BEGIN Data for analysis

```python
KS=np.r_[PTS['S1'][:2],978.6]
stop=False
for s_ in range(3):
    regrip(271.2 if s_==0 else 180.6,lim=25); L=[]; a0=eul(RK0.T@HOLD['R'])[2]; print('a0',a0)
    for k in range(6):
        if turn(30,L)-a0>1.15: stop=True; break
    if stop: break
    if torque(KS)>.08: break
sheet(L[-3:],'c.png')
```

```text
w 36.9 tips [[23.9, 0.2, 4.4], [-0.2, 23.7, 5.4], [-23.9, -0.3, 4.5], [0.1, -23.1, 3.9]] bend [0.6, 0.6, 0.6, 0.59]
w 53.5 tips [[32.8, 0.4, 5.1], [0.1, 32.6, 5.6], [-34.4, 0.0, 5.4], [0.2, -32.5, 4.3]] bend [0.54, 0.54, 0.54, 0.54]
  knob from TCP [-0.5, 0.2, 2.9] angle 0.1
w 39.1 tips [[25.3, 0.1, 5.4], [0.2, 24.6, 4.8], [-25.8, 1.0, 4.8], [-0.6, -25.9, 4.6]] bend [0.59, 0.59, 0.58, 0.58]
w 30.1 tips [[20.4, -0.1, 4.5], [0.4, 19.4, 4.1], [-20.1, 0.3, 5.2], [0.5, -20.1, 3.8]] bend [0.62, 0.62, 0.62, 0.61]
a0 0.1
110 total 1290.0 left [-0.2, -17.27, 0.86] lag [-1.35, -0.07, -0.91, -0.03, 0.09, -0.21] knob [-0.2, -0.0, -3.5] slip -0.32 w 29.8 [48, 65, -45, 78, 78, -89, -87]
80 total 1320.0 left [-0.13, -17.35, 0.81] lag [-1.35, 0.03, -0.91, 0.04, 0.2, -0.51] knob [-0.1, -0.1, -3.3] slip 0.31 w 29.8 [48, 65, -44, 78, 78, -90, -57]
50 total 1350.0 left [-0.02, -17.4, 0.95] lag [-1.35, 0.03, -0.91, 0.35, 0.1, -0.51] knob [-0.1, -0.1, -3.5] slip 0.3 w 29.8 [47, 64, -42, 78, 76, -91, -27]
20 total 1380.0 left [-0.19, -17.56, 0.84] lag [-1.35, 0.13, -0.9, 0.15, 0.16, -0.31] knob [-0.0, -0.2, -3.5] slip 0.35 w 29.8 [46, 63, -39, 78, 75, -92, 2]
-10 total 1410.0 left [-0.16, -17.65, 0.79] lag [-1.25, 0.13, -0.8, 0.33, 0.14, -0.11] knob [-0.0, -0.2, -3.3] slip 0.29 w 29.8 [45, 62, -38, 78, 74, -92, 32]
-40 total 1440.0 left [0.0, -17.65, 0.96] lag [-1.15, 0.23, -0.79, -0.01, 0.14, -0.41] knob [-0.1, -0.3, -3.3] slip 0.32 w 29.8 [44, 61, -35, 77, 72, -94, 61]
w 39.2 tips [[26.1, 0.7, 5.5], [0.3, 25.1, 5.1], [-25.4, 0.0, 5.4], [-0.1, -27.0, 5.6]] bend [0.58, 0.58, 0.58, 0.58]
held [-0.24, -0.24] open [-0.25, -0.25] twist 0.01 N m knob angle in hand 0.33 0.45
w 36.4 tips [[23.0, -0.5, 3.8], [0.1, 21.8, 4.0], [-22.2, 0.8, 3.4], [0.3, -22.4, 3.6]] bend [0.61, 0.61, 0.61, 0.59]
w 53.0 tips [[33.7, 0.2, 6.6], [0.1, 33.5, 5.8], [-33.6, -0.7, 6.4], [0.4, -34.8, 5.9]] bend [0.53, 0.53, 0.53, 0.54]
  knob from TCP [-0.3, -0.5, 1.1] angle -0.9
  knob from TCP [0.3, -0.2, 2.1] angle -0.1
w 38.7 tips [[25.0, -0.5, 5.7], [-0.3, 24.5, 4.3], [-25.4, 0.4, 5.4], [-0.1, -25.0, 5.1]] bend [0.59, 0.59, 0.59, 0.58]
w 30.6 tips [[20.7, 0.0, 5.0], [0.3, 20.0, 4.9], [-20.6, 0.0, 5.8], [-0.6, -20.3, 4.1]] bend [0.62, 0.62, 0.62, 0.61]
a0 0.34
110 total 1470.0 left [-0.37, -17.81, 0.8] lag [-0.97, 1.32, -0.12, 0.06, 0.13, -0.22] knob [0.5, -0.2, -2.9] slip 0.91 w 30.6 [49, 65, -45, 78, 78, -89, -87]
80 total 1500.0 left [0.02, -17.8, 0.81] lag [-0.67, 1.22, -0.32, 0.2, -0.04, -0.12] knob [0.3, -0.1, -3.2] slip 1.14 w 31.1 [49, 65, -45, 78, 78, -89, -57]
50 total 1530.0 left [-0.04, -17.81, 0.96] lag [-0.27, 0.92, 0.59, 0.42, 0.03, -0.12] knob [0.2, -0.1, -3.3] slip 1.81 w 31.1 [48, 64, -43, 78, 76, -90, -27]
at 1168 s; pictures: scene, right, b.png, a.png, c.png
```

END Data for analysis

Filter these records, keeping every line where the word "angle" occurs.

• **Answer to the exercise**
  knob from TCP [-0.5, 0.2, 2.9] angle 0.1
held [-0.24, -0.24] open [-0.25, -0.25] twist 0.01 N m knob angle in hand 0.33 0.45
  knob from TCP [-0.3, -0.5, 1.1] angle -0.9
  knob from TCP [0.3, -0.2, 2.1] angle -0.1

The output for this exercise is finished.